Project

Data-driven, interpretable integration of transcriptomics and metabolomics data

Code
bof/baf/1y/2024/01/063
Duration
01 January 2024 → 31 December 2024
Funding
Regional and community funding: Special Research Fund
Research disciplines
  • Natural sciences
    • Bioinformatics data integration and network biology
    • Computational biomodelling and machine learning
  • Medical and health sciences
    • Bioinformatics data integration and network biology
    • Computational biomodelling and machine learning
Keywords
data integration networks gene regulation metabolome multi-omics transcriptome
 
Project description

Cells are complex entities in which DNA, RNA, proteins and metabolites together orchestrate cellular function and complexity. Profiling multiple molecular layers together provides a holistic view of regulatory programs in the cell, but leveraging this information requires robust data integration strategies. Such strategies have already resulted in significant advances to our understanding of gene regulation, for example through inference of gene regulatory networks from omics data. Yet, although metabolites intrinsically represent a phenotypic readout of regulatory cascades in the cell and are involved in interactions with both DNA and proteins, there is currently a lack of data-driven, interpretable data integration strategies that facilitate the inclusion of metabolites into integrated gene regulatory networks.
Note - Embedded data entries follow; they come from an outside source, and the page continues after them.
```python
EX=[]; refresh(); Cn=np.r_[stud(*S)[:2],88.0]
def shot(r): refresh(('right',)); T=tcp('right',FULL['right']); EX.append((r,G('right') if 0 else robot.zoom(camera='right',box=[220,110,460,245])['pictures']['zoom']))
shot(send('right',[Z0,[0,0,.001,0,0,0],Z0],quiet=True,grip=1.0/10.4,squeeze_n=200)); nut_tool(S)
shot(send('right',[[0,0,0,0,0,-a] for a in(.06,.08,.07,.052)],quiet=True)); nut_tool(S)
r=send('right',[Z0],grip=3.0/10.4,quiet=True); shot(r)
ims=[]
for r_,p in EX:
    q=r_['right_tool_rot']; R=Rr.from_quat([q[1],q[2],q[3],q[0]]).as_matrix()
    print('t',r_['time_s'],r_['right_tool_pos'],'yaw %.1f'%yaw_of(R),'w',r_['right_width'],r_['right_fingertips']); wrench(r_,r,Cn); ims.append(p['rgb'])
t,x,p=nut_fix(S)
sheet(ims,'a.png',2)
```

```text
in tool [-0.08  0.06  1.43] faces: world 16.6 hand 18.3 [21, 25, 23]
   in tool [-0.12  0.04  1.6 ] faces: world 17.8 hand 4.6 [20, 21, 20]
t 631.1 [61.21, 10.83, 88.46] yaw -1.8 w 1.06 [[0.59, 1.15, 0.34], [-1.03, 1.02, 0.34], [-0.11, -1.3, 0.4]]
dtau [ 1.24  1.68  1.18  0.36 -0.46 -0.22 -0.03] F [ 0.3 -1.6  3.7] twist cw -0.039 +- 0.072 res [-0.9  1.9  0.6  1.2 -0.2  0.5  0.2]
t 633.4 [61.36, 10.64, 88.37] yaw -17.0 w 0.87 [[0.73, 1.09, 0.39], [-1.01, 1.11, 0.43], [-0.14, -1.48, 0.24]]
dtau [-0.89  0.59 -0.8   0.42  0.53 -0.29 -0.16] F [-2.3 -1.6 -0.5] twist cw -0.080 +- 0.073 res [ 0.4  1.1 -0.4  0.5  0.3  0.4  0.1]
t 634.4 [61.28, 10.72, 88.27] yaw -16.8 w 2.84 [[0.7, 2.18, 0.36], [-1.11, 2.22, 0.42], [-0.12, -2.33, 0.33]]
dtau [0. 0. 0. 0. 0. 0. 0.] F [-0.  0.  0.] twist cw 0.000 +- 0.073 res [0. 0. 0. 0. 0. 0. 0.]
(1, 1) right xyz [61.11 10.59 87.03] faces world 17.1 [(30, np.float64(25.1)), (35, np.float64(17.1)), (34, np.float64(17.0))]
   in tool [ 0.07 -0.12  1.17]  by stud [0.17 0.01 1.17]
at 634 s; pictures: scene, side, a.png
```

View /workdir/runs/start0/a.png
We therefore aim to adapt and extend the multi-omics module network inference method LemonTree to LemonIte (LemonTree for metabolites), which will identify putative regulatory metabolites and transcription factors for gene coexpression modules by integrating coupled transcriptomics and metabolomics data in an interpretable manner. We will apply this to glioblastoma and inflammatory bowel disease, for which coupled transcriptomics and metabolomics data are available for large cohorts. We will further look into prioritization of gene modules and their regulators by functional annotation enrichment analysis and including orthogonal information on protein-protein, protein-metabolite and metabolic pathways. Finally, we aim to experimentally validate the potential regulatory role of metabolites in in vitro experiments.